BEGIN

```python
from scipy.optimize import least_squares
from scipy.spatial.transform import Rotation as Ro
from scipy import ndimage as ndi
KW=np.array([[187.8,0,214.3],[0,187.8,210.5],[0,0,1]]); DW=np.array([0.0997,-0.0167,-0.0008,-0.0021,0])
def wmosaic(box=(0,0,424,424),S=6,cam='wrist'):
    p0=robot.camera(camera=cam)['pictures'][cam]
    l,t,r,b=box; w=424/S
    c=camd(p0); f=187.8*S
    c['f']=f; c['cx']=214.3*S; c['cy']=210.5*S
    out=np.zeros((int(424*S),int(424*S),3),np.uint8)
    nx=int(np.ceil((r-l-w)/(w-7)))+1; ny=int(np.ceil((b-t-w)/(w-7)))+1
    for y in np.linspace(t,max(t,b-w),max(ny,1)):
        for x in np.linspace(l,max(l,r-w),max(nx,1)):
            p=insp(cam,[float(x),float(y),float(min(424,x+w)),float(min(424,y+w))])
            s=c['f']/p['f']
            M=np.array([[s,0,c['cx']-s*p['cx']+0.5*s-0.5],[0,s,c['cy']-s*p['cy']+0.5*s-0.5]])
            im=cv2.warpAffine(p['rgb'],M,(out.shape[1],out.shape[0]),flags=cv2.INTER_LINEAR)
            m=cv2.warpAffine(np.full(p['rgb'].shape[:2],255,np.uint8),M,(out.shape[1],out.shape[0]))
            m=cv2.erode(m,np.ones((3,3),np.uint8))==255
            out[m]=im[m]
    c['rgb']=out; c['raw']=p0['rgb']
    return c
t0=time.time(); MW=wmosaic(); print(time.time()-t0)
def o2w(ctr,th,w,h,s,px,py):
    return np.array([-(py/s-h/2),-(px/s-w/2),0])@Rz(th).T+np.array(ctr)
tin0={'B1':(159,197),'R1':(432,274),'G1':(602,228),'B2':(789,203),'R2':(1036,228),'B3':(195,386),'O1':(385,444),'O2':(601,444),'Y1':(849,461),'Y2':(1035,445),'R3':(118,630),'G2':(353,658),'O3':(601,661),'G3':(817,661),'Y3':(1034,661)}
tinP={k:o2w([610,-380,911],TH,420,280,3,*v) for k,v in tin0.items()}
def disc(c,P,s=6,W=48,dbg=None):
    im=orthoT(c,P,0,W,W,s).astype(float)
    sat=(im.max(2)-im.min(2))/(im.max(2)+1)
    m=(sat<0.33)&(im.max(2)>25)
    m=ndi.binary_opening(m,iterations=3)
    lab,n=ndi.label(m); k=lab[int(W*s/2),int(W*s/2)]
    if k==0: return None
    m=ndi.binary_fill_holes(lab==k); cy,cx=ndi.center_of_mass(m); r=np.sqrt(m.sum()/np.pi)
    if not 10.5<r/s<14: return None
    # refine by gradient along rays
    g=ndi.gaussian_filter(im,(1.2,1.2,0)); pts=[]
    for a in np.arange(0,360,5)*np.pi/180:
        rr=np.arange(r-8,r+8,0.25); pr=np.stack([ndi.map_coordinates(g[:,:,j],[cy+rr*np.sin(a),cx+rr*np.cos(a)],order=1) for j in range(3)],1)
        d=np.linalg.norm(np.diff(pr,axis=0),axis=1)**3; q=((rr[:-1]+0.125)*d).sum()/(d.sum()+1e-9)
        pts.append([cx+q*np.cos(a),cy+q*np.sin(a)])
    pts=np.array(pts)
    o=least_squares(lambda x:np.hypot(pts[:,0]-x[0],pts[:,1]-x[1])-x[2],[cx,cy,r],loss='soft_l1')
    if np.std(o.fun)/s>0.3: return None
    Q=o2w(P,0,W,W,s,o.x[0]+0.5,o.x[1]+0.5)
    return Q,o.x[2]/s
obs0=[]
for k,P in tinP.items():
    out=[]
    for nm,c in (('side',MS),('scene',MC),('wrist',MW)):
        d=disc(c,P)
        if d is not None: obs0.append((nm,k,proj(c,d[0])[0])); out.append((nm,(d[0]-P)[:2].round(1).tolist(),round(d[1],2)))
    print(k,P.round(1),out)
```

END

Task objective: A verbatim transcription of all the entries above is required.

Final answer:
```python
from scipy.optimize import least_squares
from scipy.spatial.transform import Rotation as Ro
from scipy import ndimage as ndi
KW=np.array([[187.8,0,214.3],[0,187.8,210.5],[0,0,1]]); DW=np.array([0.0997,-0.0167,-0.0008,-0.0021,0])
def wmosaic(box=(0,0,424,424),S=6,cam='wrist'):
    p0=robot.camera(camera=cam)['pictures'][cam]
    l,t,r,b=box; w=424/S
    c=camd(p0); f=187.8*S
    c['f']=f; c['cx']=214.3*S; c['cy']=210.5*S
    out=np.zeros((int(424*S),int(424*S),3),np.uint8)
    nx=int(np.ceil((r-l-w)/(w-7)))+1; ny=int(np.ceil((b-t-w)/(w-7)))+1
    for y in np.linspace(t,max(t,b-w),max(ny,1)):
        for x in np.linspace(l,max(l,r-w),max(nx,1)):
            p=insp(cam,[float(x),float(y),float(min(424,x+w)),float(min(424,y+w))])
            s=c['f']/p['f']
            M=np.array([[s,0,c['cx']-s*p['cx']+0.5*s-0.5],[0,s,c['cy']-s*p['cy']+0.5*s-0.5]])
            im=cv2.warpAffine(p['rgb'],M,(out.shape[1],out.shape[0]),flags=cv2.INTER_LINEAR)
            m=cv2.warpAffine(np.full(p['rgb'].shape[:2],255,np.uint8),M,(out.shape[1],out.shape[0]))
            m=cv2.erode(m,np.ones((3,3),np.uint8))==255
            out[m]=im[m]
    c['rgb']=out; c['raw']=p0['rgb']
    return c
t0=time.time(); MW=wmosaic(); print(time.time()-t0)
def o2w(ctr,th,w,h,s,px,py):
    return np.array([-(py/s-h/2),-(px/s-w/2),0])@Rz(th).T+np.array(ctr)
tin0={'B1':(159,197),'R1':(432,274),'G1':(602,228),'B2':(789,203),'R2':(1036,228),'B3':(195,386),'O1':(385,444),'O2':(601,444),'Y1':(849,461),'Y2':(1035,445),'R3':(118,630),'G2':(353,658),'O3':(601,661),'G3':(817,661),'Y3':(1034,661)}
tinP={k:o2w([610,-380,911],TH,420,280,3,*v) for k,v in tin0.items()}
def disc(c,P,s=6,W=48,dbg=None):
    im=orthoT(c,P,0,W,W,s).astype(float)
    sat=(im.max(2)-im.min(2))/(im.max(2)+1)
    m=(sat<0.33)&(im.max(2)>25)
    m=ndi.binary_opening(m,iterations=3)
    lab,n=ndi.label(m); k=lab[int(W*s/2),int(W*s/2)]
    if k==0: return None
    m=ndi.binary_fill_holes(lab==k); cy,cx=ndi.center_of_mass(m); r=np.sqrt(m.sum()/np.pi)
    if not 10.5<r/s<14: return None
    # refine by gradient along rays
    g=ndi.gaussian_filter(im,(1.2,1.2,0)); pts=[]
    for a in np.arange(0,360,5)*np.pi/180:
        rr=np.arange(r-8,r+8,0.25); pr=np.stack([ndi.map_coordinates(g[:,:,j],[cy+rr*np.sin(a),cx+rr*np.cos(a)],order=1) for j in range(3)],1)
        d=np.linalg.norm(np.diff(pr,axis=0),axis=1)**3; q=((rr[:-1]+0.125)*d).sum()/(d.sum()+1e-9)
        pts.append([cx+q*np.cos(a),cy+q*np.sin(a)])
    pts=np.array(pts)
    o=least_squares(lambda x:np.hypot(pts[:,0]-x[0],pts[:,1]-x[1])-x[2],[cx,cy,r],loss='soft_l1')
    if np.std(o.fun)/s>0.3: return None
    Q=o2w(P,0,W,W,s,o.x[0]+0.5,o.x[1]+0.5)
    return Q,o.x[2]/s
obs0=[]
for k,P in tinP.items():
    out=[]
    for nm,c in (('side',MS),('scene',MC),('wrist',MW)):
        d=disc(c,P)
        if d is not None: obs0.append((nm,k,proj(c,d[0])[0])); out.append((nm,(d[0]-P)[:2].round(1).tolist(),round(d[1],2)))
    print(k,P.round(1),out)
```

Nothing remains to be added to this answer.